Luckily, we’ve got one account that’s coming to fruition this quarter. So there’s really a mix, but that’s really the next generation for Peraso is battlefield communications.
David Williams: Great. And have you seen more interest? I guess, this is still relatively early on, but when would you expect that they might see other, either agencies or countries that could have an interest in this type of application?
Ronald Glibbery: Oh, we’re already seeing it. I mean, we announced a contract, well, I guess, going over a year ago where we had an application of soldiers to their personal vehicles. And we are quoting on other opportunities like hopefully this quarter or the next quarter. So we’re starting to see not just America, but in Europe and Middle East and even in Asia. So we’re seeing kind of a global interest in this technology, and it’s all – but it’s all for the same reason. It’s our ability to be stealth – provide stealth communications in a battlefield environment.

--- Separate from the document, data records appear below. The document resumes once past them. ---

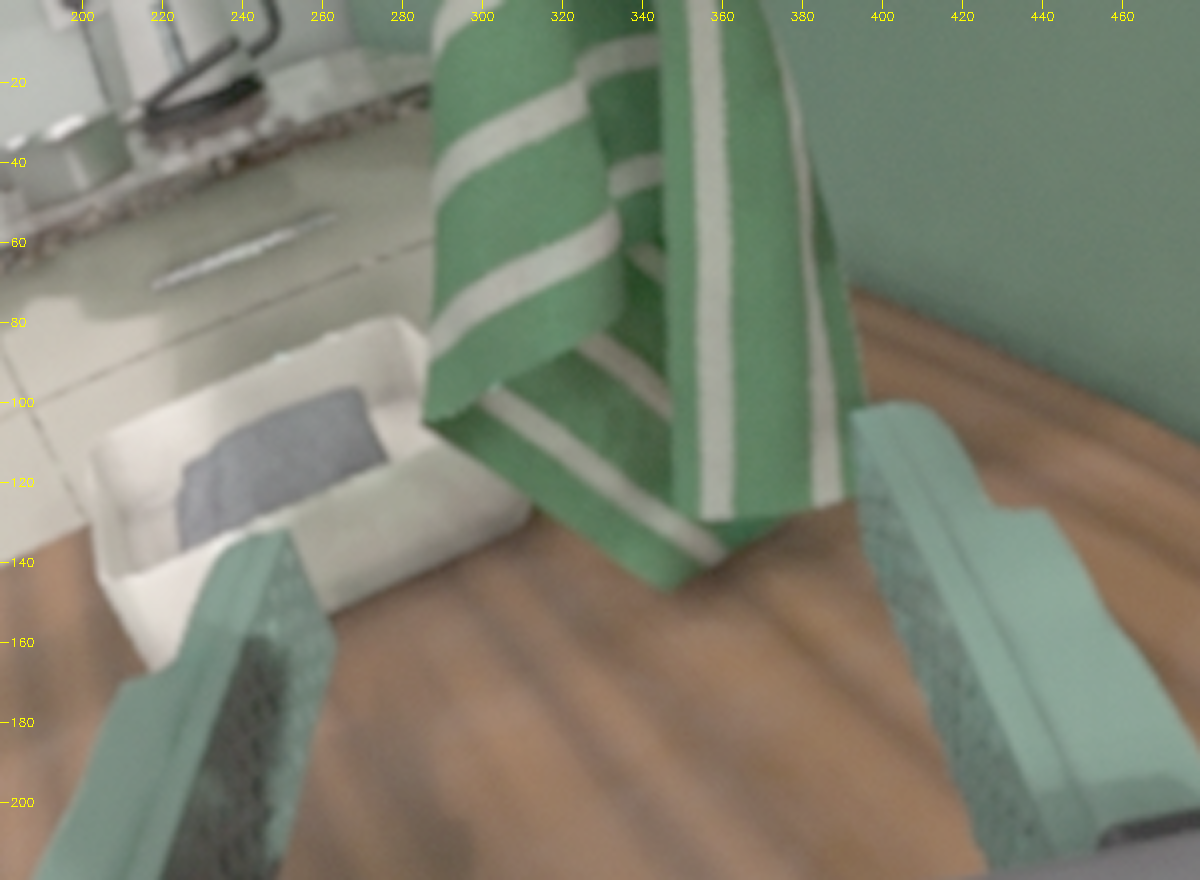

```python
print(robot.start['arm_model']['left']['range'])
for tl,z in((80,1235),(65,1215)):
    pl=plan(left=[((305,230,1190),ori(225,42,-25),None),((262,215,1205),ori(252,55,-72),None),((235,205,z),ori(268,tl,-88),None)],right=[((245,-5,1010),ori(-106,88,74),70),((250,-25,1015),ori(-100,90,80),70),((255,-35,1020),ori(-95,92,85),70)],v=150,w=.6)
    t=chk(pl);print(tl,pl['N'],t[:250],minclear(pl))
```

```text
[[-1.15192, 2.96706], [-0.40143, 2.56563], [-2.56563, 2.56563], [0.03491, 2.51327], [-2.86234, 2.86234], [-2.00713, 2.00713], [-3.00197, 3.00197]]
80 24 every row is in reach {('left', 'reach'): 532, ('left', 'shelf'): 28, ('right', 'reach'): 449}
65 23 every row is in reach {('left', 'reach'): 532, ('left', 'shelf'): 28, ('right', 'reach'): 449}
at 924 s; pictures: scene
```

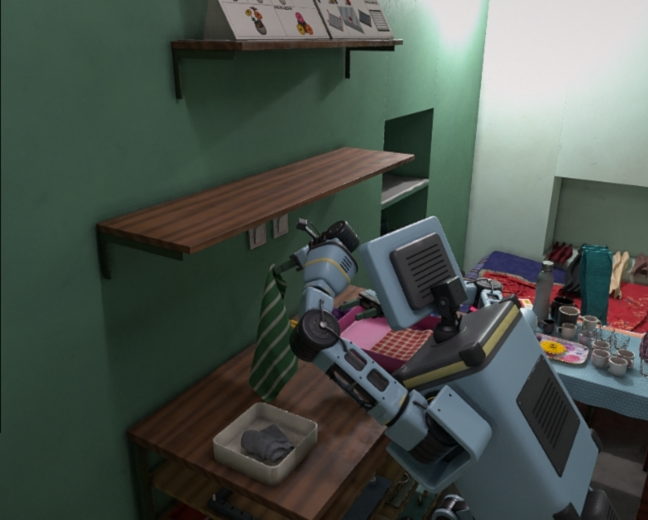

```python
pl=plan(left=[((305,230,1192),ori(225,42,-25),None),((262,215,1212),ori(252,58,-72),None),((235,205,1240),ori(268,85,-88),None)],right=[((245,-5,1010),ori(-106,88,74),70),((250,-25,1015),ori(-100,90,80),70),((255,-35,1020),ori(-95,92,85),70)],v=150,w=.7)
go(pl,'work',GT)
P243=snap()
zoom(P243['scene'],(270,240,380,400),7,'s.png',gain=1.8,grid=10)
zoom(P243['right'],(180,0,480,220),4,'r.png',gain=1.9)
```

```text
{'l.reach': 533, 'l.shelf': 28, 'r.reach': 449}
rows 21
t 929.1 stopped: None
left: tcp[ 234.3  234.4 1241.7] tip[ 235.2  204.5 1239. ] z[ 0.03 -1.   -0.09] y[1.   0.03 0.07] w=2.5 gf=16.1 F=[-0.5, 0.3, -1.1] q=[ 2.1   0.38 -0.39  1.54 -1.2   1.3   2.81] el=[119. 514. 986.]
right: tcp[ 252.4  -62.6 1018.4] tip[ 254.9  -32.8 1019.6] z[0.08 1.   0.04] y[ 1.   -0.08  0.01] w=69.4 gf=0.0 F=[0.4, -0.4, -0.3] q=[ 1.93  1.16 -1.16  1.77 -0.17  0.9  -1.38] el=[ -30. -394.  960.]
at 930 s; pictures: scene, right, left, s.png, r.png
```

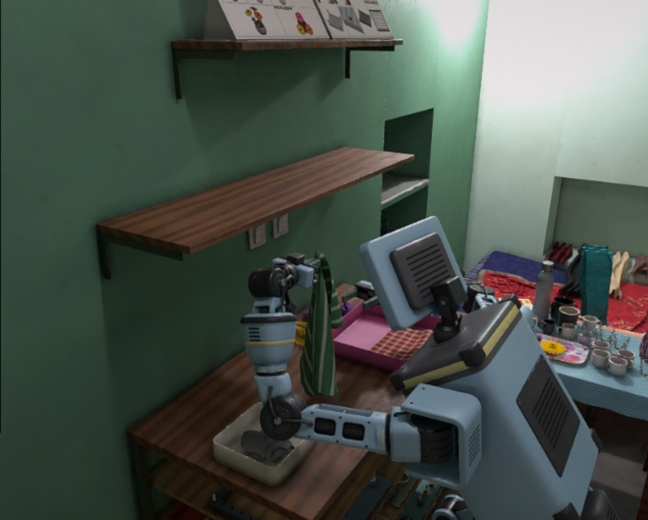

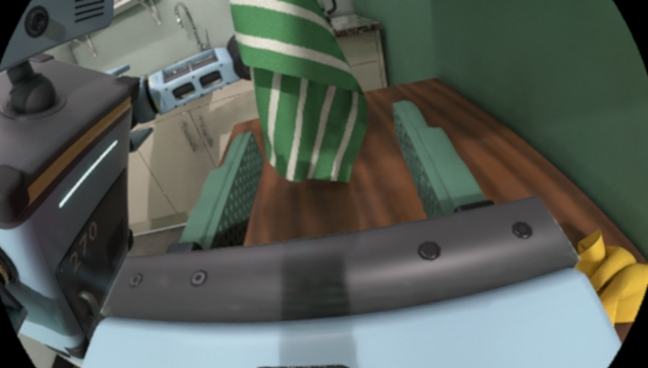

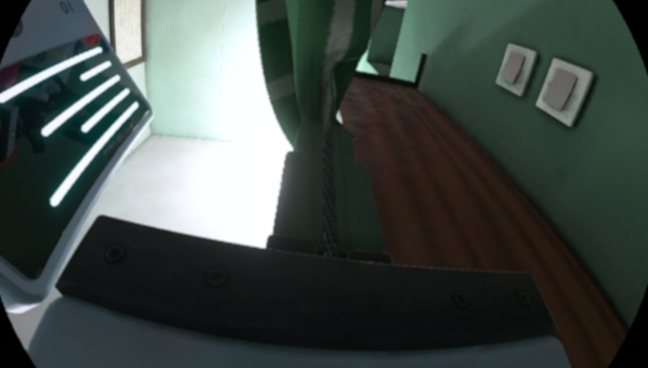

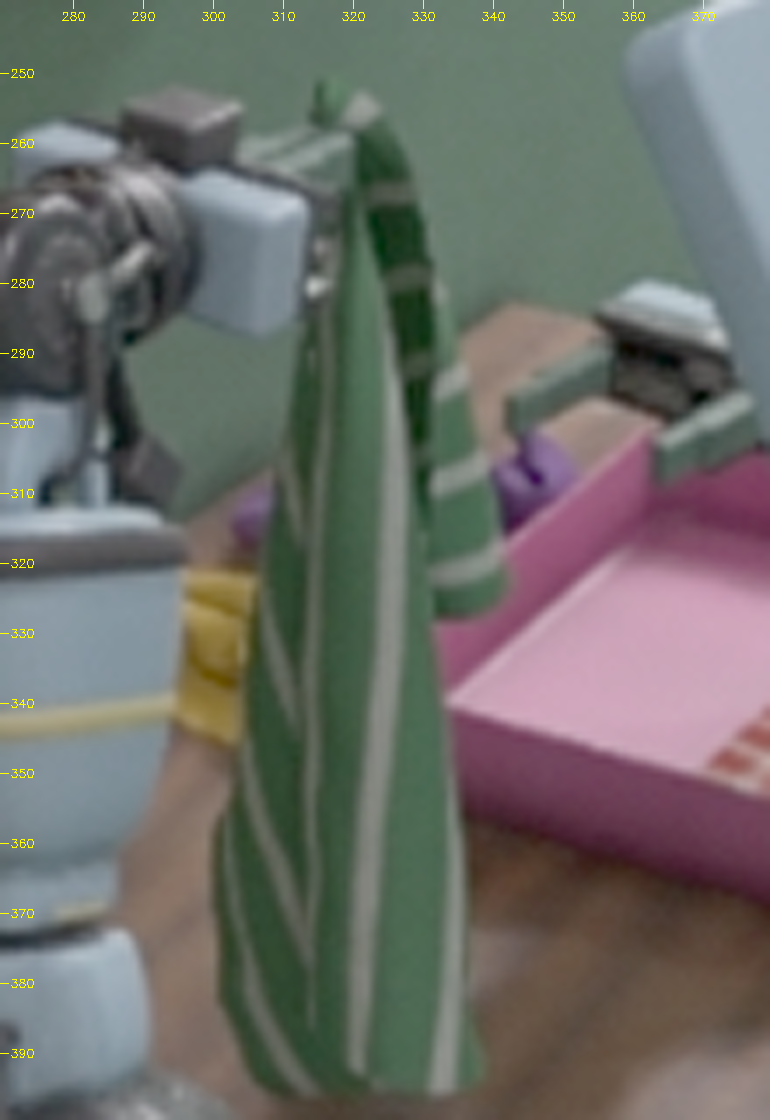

David Williams: Okay. Great. And then maybe just lastly on the BEAD funding and maybe some of the RDOF. Are you seeing anything there that just kind of given that it’s more of a net new growth kind of approach there in terms of the technology? Are you seeing interest maybe inbound from customers that may have an interest in deploying fixed wireless access, whereas before they maybe were looking at fiber or other technologies?
Ronald Glibbery: Well, that’s a great question. I mean, I would say, I think there’s more of a top down sentiment at this point, and we are very optimistic that we’re going to see progress there. But it takes a while to trickle through this marketplace, if you will. So as Jim mentioned, we saw a very large order from Ubiquiti. They’re one of the main suppliers in the rural environment in America. So we don’t really know if that’s why they provide this order, but we absolutely believe that over the course of the next 12 months, the BEAD will have a very positive impact on our business. But it takes a little bit of time for the ship to turn, if you will, right? So we haven’t seen that direct. We don’t believe a very direct benefit yet, but we expect in the second half of this year to see some very direct benefit from improved BEAD terms, if you will.
David Williams: Perfect. Thanks so much. I certainly appreciate the time and best of luck on the quarter.
Ronald Glibbery: Pleasure, Dave.
Operator: I show there are no further questions in queue at this time. That will conclude today’s conference call. Thank you all for your participation and you may disconnect.